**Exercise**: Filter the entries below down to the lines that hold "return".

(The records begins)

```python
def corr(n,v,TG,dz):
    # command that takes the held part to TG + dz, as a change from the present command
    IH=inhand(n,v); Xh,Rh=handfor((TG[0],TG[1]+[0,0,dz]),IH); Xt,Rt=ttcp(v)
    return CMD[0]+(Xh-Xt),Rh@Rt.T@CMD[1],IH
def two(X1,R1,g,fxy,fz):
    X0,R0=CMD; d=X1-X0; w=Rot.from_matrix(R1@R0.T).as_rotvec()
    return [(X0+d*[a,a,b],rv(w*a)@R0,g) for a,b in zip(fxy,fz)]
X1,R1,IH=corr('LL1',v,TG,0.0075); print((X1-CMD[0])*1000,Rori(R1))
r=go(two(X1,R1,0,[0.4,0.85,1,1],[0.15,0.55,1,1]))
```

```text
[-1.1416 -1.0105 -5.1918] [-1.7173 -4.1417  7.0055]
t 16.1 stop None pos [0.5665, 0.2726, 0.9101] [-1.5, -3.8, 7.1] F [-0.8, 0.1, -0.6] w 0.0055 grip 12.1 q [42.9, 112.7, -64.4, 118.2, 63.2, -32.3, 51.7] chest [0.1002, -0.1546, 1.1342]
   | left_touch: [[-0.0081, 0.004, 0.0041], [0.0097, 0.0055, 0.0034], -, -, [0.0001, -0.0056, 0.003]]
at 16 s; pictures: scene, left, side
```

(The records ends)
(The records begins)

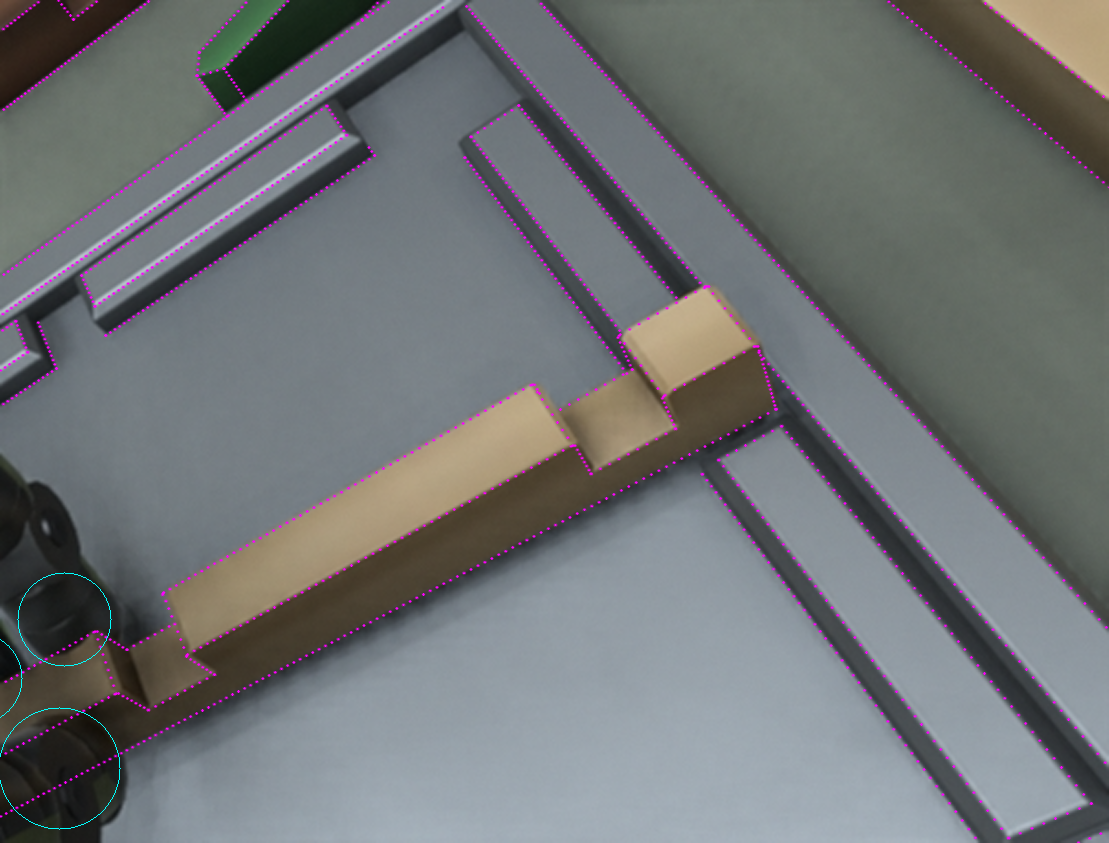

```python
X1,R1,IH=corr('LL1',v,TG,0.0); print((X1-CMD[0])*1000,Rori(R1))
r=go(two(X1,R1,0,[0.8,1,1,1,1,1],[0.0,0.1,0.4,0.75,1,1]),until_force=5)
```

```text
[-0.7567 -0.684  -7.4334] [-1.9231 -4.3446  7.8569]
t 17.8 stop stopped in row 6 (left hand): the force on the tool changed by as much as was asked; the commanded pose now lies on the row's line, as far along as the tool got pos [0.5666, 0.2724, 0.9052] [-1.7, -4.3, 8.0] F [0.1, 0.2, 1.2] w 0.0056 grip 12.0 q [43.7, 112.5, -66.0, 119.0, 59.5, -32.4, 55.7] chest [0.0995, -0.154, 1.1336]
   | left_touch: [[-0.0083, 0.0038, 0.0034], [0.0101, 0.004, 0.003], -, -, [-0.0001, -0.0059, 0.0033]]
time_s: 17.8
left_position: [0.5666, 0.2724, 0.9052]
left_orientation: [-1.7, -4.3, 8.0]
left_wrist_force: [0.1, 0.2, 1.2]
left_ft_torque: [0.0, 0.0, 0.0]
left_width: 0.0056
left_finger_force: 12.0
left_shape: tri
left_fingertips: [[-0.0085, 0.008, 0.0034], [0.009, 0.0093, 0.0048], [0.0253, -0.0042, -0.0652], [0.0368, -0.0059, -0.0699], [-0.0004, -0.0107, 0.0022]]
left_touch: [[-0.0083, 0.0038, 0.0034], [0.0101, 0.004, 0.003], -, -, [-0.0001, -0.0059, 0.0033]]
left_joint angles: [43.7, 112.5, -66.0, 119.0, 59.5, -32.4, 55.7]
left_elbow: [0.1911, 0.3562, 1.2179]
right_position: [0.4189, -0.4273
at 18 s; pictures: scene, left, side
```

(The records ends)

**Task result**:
    return CMD[0]+(Xh-Xt),Rh@Rt.T@CMD[1],IH
    return [(X0+d*[a,a,b],rv(w*a)@R0,g) for a,b in zip(fxy,fz)]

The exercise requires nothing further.